Gagner en rationalité pour plus d’efficience au service des usagers et des acteurs du système est une nécessité. Mais le déploiement de certains outils avec la tentation de l’exhaustivité et de la toute puissance que permettent les outils modernes de communication est bien autre chose. Comment dans ces conditions créer un contrat de confiance entre l’institution et ses personnels, entre chaque éducateur et ses élèves ? Un tel contexte soumet les enseignants à la pression permanente du regard externe avec comme conséquence la tentation de se réfugier dans un fonctionnement conformité.

On pourrait penser qu’il y a là beaucoup de dramatisation injustifiée. Nous croyons que c’est là un risque réel et déjà en œuvre. Transposé aux élèves, cela donne :

  • des notes en ligne sur le site du collège pour les familles avec les menus de la cantine, le cahier de texte de chaque classe et ce qui est étudié par matière et par séance, le travail donné pour les divers jours à la maison ...
  • Les changements d’emploi du temps, les retards ou les absences de chaque élève signalés en instantané par SMS sur les téléphones portables des parents.

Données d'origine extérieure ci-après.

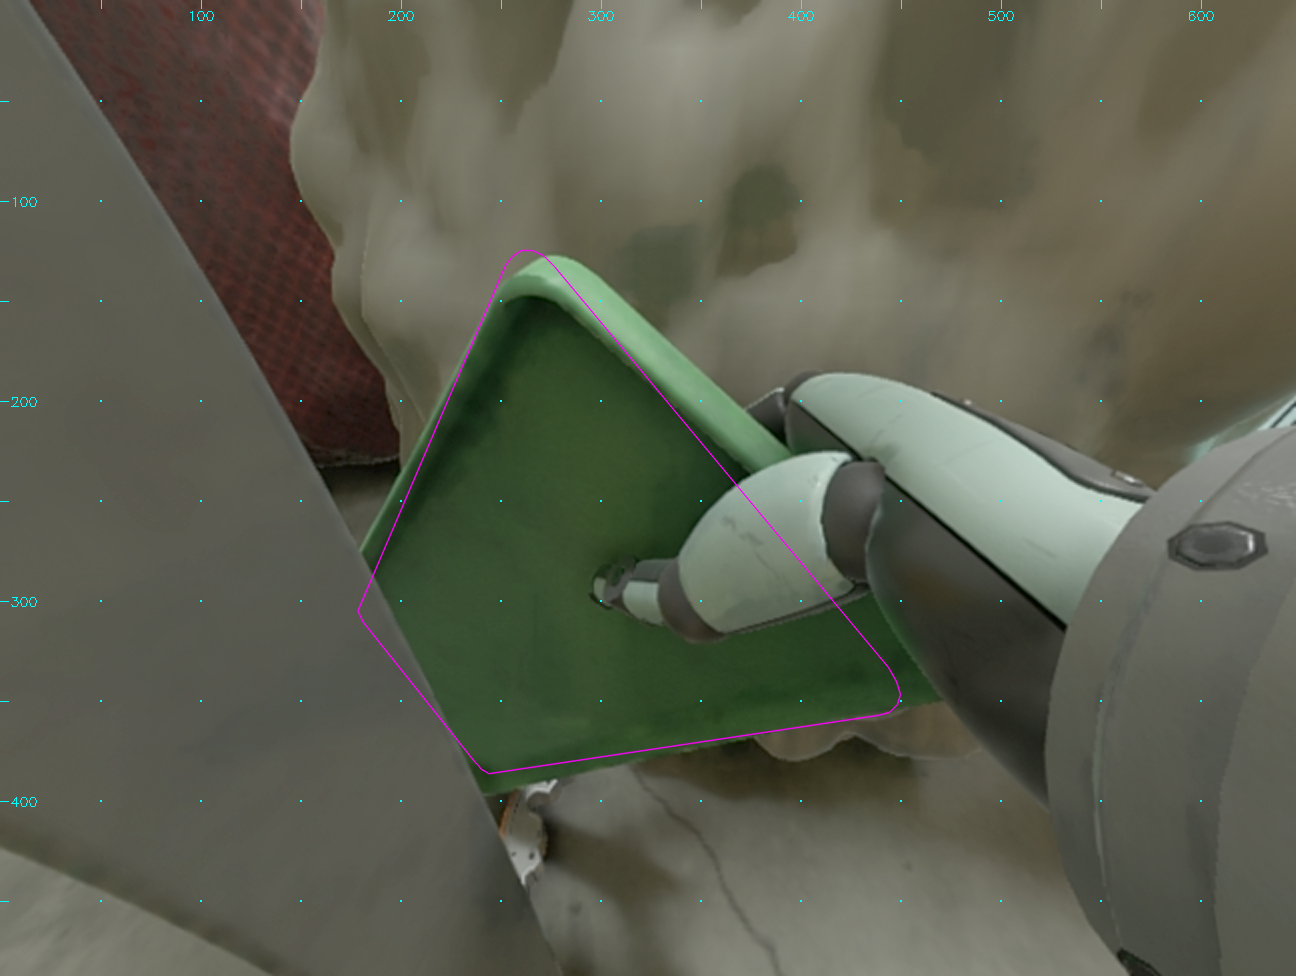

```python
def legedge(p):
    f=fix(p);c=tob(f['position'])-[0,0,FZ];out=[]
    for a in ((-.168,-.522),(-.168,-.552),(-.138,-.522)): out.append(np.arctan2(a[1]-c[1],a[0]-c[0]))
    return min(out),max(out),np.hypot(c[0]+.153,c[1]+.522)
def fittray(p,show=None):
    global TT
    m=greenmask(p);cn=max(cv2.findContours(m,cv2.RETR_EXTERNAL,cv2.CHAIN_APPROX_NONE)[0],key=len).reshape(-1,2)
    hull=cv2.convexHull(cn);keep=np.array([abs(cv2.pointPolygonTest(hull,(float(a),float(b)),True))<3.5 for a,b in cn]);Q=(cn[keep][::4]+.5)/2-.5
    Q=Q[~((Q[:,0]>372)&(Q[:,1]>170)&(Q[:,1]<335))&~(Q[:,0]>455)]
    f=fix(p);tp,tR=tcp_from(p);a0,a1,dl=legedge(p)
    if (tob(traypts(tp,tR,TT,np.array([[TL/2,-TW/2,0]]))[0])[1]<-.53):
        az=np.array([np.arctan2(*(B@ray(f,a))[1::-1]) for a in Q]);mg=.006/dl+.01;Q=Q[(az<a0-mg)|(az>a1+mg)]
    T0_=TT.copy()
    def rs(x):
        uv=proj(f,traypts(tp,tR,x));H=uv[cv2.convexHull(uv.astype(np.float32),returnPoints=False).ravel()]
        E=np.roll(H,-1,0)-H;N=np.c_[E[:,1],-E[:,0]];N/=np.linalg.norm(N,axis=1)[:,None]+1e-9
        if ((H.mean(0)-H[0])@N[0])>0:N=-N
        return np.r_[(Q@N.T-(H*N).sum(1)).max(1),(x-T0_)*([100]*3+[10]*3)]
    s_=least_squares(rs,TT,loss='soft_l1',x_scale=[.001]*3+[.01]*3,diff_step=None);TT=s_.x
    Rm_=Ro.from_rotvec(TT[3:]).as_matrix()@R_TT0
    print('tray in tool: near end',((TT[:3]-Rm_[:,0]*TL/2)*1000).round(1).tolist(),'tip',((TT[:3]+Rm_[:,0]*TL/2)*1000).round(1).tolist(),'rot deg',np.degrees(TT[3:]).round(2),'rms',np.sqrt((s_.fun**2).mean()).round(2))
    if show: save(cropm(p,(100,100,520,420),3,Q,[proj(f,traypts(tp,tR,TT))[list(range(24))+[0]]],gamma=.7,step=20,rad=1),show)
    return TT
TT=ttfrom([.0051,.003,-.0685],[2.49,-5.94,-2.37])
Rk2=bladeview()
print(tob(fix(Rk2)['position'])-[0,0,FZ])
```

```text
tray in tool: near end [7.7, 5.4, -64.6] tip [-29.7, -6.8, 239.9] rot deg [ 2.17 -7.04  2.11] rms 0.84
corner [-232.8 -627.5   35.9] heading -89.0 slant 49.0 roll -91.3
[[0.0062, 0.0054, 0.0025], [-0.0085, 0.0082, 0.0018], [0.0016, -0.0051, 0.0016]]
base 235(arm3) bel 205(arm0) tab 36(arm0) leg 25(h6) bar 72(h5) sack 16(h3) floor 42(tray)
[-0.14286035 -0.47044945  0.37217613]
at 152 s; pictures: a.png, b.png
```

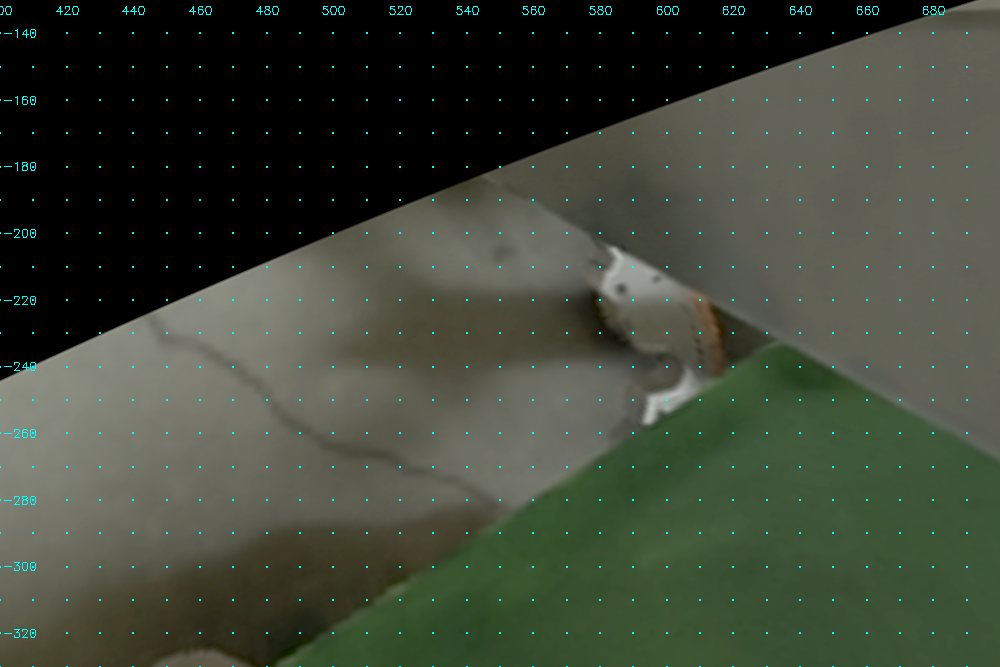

Les parents auraient un accès instantané aux informations concernant leur enfant ... et leur enfant comment vivrait-il cela ? Tout contrôler concernant les personnels, … et les personnels comment vivraient-il cela ? La demande sociale est forte pour ce type de contrôle et trop peu de voix s’élèvent contre cette évolution. Les arguments des promoteurs sont dans « le bien faire » : tout contrôler pour éviter tous les dysfonctionnements ! La plupart sont sincères mais sont pris dans l’idéologie du ZERO DEFAUT ! Voulons-nous cela pour nos élèves et pour nous mêmes ?

Alors que nous sommes fortement favorables à la mise en place progressive du socle commun pour les raisons que nous avons rappelées en début de cet article, nous avons voulu souligner ce risque majeur « du tout contrôle » attaché aux outils déployés et sans doute répondant à des options politiques de pilotage du système.